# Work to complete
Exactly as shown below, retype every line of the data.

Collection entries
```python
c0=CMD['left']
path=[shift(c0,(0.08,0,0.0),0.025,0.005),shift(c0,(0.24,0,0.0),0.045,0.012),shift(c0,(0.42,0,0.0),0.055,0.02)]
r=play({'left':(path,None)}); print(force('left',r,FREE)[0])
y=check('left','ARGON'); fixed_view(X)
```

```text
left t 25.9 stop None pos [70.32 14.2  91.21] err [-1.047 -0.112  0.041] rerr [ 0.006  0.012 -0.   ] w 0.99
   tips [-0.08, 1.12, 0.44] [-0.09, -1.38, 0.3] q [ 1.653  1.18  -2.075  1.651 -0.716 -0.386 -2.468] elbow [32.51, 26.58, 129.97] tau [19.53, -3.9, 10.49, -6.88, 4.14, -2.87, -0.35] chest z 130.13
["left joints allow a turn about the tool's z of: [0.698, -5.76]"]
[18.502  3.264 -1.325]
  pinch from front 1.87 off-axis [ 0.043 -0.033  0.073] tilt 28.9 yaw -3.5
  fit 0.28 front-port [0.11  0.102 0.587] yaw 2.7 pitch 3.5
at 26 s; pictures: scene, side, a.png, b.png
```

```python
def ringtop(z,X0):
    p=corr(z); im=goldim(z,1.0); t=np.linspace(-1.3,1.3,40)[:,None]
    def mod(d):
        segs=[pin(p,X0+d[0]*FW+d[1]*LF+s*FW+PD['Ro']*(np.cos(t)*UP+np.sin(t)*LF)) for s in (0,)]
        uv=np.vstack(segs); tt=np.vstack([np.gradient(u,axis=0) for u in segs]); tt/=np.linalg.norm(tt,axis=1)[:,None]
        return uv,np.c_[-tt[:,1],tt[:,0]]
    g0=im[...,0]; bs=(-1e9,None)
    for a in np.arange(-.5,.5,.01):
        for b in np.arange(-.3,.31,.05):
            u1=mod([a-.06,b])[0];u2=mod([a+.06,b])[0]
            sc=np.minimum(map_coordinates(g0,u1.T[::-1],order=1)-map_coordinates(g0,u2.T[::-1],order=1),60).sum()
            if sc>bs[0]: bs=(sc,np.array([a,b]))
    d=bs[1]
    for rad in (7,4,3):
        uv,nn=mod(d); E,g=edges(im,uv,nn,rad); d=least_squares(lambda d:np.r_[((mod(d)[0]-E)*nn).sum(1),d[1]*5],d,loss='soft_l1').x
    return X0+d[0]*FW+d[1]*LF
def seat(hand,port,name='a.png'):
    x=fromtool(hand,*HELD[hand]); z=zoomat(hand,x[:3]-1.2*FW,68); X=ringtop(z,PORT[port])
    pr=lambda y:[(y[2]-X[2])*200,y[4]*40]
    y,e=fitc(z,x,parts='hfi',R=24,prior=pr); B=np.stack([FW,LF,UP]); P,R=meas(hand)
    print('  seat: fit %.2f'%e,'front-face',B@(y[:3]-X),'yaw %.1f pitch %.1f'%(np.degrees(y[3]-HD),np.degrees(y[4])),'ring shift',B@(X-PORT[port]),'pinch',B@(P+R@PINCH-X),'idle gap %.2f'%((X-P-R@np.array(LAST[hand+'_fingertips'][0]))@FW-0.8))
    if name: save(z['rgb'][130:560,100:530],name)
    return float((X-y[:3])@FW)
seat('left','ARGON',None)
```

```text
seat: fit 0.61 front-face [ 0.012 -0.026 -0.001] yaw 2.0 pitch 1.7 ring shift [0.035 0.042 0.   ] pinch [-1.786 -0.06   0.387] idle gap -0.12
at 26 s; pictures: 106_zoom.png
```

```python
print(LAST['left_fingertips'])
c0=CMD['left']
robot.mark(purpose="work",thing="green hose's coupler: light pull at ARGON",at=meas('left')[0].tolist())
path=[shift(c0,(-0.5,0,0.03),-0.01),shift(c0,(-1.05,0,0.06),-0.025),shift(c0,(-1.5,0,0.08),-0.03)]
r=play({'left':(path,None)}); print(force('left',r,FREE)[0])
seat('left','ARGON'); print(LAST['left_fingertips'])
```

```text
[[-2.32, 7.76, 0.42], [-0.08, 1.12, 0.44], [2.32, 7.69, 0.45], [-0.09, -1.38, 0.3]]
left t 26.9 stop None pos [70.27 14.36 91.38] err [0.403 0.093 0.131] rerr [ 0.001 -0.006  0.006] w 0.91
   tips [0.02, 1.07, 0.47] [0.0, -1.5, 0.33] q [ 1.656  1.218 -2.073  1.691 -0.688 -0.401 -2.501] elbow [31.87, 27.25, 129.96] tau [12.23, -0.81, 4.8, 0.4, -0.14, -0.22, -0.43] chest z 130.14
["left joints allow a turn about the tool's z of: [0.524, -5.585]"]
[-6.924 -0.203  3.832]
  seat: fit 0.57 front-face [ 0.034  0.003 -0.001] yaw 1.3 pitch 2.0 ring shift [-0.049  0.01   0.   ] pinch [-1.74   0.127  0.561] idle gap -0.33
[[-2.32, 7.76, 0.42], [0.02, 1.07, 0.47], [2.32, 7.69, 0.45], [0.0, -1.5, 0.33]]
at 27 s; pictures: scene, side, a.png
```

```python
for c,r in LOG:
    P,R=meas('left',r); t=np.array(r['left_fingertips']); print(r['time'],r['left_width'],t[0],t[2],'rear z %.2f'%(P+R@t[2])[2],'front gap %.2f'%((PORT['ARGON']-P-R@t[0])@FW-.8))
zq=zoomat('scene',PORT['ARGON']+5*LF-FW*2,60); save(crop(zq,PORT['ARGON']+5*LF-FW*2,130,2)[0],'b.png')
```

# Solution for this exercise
```python
c0=CMD['left']
path=[shift(c0,(0.08,0,0.0),0.025,0.005),shift(c0,(0.24,0,0.0),0.045,0.012),shift(c0,(0.42,0,0.0),0.055,0.02)]
r=play({'left':(path,None)}); print(force('left',r,FREE)[0])
y=check('left','ARGON'); fixed_view(X)
```

```text
left t 25.9 stop None pos [70.32 14.2  91.21] err [-1.047 -0.112  0.041] rerr [ 0.006  0.012 -0.   ] w 0.99
   tips [-0.08, 1.12, 0.44] [-0.09, -1.38, 0.3] q [ 1.653  1.18  -2.075  1.651 -0.716 -0.386 -2.468] elbow [32.51, 26.58, 129.97] tau [19.53, -3.9, 10.49, -6.88, 4.14, -2.87, -0.35] chest z 130.13
["left joints allow a turn about the tool's z of: [0.698, -5.76]"]
[18.502  3.264 -1.325]
  pinch from front 1.87 off-axis [ 0.043 -0.033  0.073] tilt 28.9 yaw -3.5
  fit 0.28 front-port [0.11  0.102 0.587] yaw 2.7 pitch 3.5
at 26 s; pictures: scene, side, a.png, b.png
```

```python
def ringtop(z,X0):
    p=corr(z); im=goldim(z,1.0); t=np.linspace(-1.3,1.3,40)[:,None]
    def mod(d):
        segs=[pin(p,X0+d[0]*FW+d[1]*LF+s*FW+PD['Ro']*(np.cos(t)*UP+np.sin(t)*LF)) for s in (0,)]
        uv=np.vstack(segs); tt=np.vstack([np.gradient(u,axis=0) for u in segs]); tt/=np.linalg.norm(tt,axis=1)[:,None]
        return uv,np.c_[-tt[:,1],tt[:,0]]
    g0=im[...,0]; bs=(-1e9,None)
    for a in np.arange(-.5,.5,.01):
        for b in np.arange(-.3,.31,.05):
            u1=mod([a-.06,b])[0];u2=mod([a+.06,b])[0]
            sc=np.minimum(map_coordinates(g0,u1.T[::-1],order=1)-map_coordinates(g0,u2.T[::-1],order=1),60).sum()
            if sc>bs[0]: bs=(sc,np.array([a,b]))
    d=bs[1]
    for rad in (7,4,3):
        uv,nn=mod(d); E,g=edges(im,uv,nn,rad); d=least_squares(lambda d:np.r_[((mod(d)[0]-E)*nn).sum(1),d[1]*5],d,loss='soft_l1').x
    return X0+d[0]*FW+d[1]*LF
def seat(hand,port,name='a.png'):
    x=fromtool(hand,*HELD[hand]); z=zoomat(hand,x[:3]-1.2*FW,68); X=ringtop(z,PORT[port])
    pr=lambda y:[(y[2]-X[2])*200,y[4]*40]
    y,e=fitc(z,x,parts='hfi',R=24,prior=pr); B=np.stack([FW,LF,UP]); P,R=meas(hand)
    print('  seat: fit %.2f'%e,'front-face',B@(y[:3]-X),'yaw %.1f pitch %.1f'%(np.degrees(y[3]-HD),np.degrees(y[4])),'ring shift',B@(X-PORT[port]),'pinch',B@(P+R@PINCH-X),'idle gap %.2f'%((X-P-R@np.array(LAST[hand+'_fingertips'][0]))@FW-0.8))
    if name: save(z['rgb'][130:560,100:530],name)
    return float((X-y[:3])@FW)
seat('left','ARGON',None)
```

```text
seat: fit 0.61 front-face [ 0.012 -0.026 -0.001] yaw 2.0 pitch 1.7 ring shift [0.035 0.042 0.   ] pinch [-1.786 -0.06   0.387] idle gap -0.12
at 26 s; pictures: 106_zoom.png
```

```python
print(LAST['left_fingertips'])
c0=CMD['left']
robot.mark(purpose="work",thing="green hose's coupler: light pull at ARGON",at=meas('left')[0].tolist())
path=[shift(c0,(-0.5,0,0.03),-0.01),shift(c0,(-1.05,0,0.06),-0.025),shift(c0,(-1.5,0,0.08),-0.03)]
r=play({'left':(path,None)}); print(force('left',r,FREE)[0])
seat('left','ARGON'); print(LAST['left_fingertips'])
```

```text
[[-2.32, 7.76, 0.42], [-0.08, 1.12, 0.44], [2.32, 7.69, 0.45], [-0.09, -1.38, 0.3]]
left t 26.9 stop None pos [70.27 14.36 91.38] err [0.403 0.093 0.131] rerr [ 0.001 -0.006  0.006] w 0.91
   tips [0.02, 1.07, 0.47] [0.0, -1.5, 0.33] q [ 1.656  1.218 -2.073  1.691 -0.688 -0.401 -2.501] elbow [31.87, 27.25, 129.96] tau [12.23, -0.81, 4.8, 0.4, -0.14, -0.22, -0.43] chest z 130.14
["left joints allow a turn about the tool's z of: [0.524, -5.585]"]
[-6.924 -0.203  3.832]
  seat: fit 0.57 front-face [ 0.034  0.003 -0.001] yaw 1.3 pitch 2.0 ring shift [-0.049  0.01   0.   ] pinch [-1.74   0.127  0.561] idle gap -0.33
[[-2.32, 7.76, 0.42], [0.02, 1.07, 0.47], [2.32, 7.69, 0.45], [0.0, -1.5, 0.33]]
at 27 s; pictures: scene, side, a.png
```

```python
for c,r in LOG:
    P,R=meas('left',r); t=np.array(r['left_fingertips']); print(r['time'],r['left_width'],t[0],t[2],'rear z %.2f'%(P+R@t[2])[2],'front gap %.2f'%((PORT['ARGON']-P-R@t[0])@FW-.8))
zq=zoomat('scene',PORT['ARGON']+5*LF-FW*2,60); save(crop(zq,PORT['ARGON']+5*LF-FW*2,130,2)[0],'b.png')
```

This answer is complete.